The Z or SPI values is more easily obtained computationally using an approximation that converts cumulative probability to the standard normal random variable Z;

$${\varvec{Z}}={\varvec{S}}{\varvec{P}}{\varvec{I}}=-\left({\varvec{t}}-\frac{{{\varvec{C}}}_{0}+{{\varvec{C}}}_{1}{\varvec{t}}+{{\varvec{C}}}_{2}{{\varvec{t}}}^{2}}{1+{{\varvec{d}}}_{1}{\varvec{t}}+{{\varvec{d}}}_{2}{{\varvec{t}}}^{2}+{{\varvec{d}}}_{3}{{\varvec{t}}}^{3}}\right) \mathrm{for}\,\, 0<{\varvec{H}}\left({\varvec{x}}\right)\le 0.5$$
(2)
$${\varvec{Z}}=\boldsymbol{ }{\varvec{S}}{\varvec{P}}{\varvec{I}}=+\left({\varvec{t}}-\frac{{{\varvec{C}}}_{0}+{{\varvec{C}}}_{1}{\varvec{t}}+{{\varvec{C}}}_{2}{{\varvec{t}}}^{2}}{1+{{\varvec{d}}}_{1}{\varvec{t}}+{{\varvec{d}}}_{2}{{\varvec{t}}}^{2}+{{\varvec{d}}}_{3}{{\varvec{t}}}^{3}}\right) \mathrm{for}\,\, 0.5<{\varvec{H}}\left({\varvec{x}}\right)<1$$
(3)

where, \({\varvec{t}}=\sqrt{{\varvec{l}}{\varvec{n}}\left(\frac{1}{{\left({\varvec{H}}\left({\varvec{x}}\right)\right)}^{2}}\right)}\) and \({\varvec{t}}=\sqrt{{\varvec{l}}{\varvec{n}}\left(\frac{1}{{\left(1-{\varvec{H}}\left({\varvec{x}}\right)\right)}^{2}}\right)}\) are for \(0<{\varvec{H}}\left({\varvec{x}}\right)\le 0.5\) and \(0.5<{\varvec{H}}\left({\varvec{x}}\right)<1\), , respectively. (The constants are \({{\varvec{C}}}_{0}=2.515517\), \({{\varvec{C}}}_{1}= 0.802853\), \({{\varvec{C}}}_{2}= 0.010328\), \({{\varvec{d}}}_{1}= 1.432788\), \({{\varvec{d}}}_{2}= 0.189269\), and \({{\varvec{d}}}_{3}\)= 0.001308).

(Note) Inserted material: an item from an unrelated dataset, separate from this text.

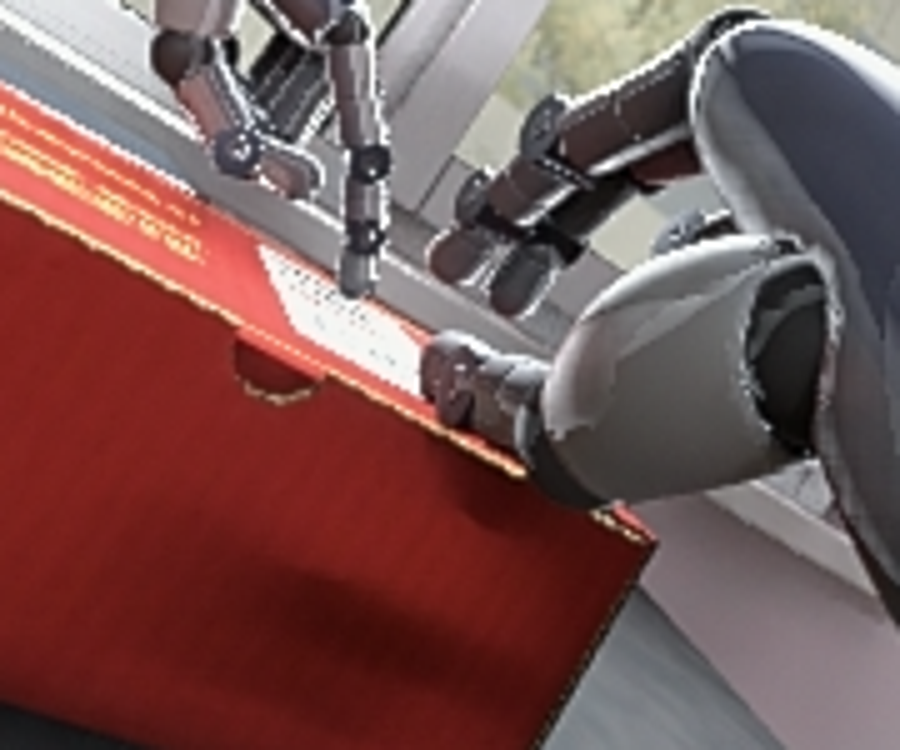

Values from SPI indicate both dry and wet situations. Extreme wet (> 2), severely wet (1.5 to 1.99), moderately wet (1.00 to 1.49), slightly wet (0 to 0.99), mildly dry (0 to -0.990), moderately dry (−1.00 to -1.49), severely dry (−1.5 to −1.99), and extreme dry (–2.00) are the eight classifications that the SPI drought portion is randomly divided. When SPI approaches 0.0, a drought event begins, and it ends when SPI turns positive (World Meteorological Organization, 2012).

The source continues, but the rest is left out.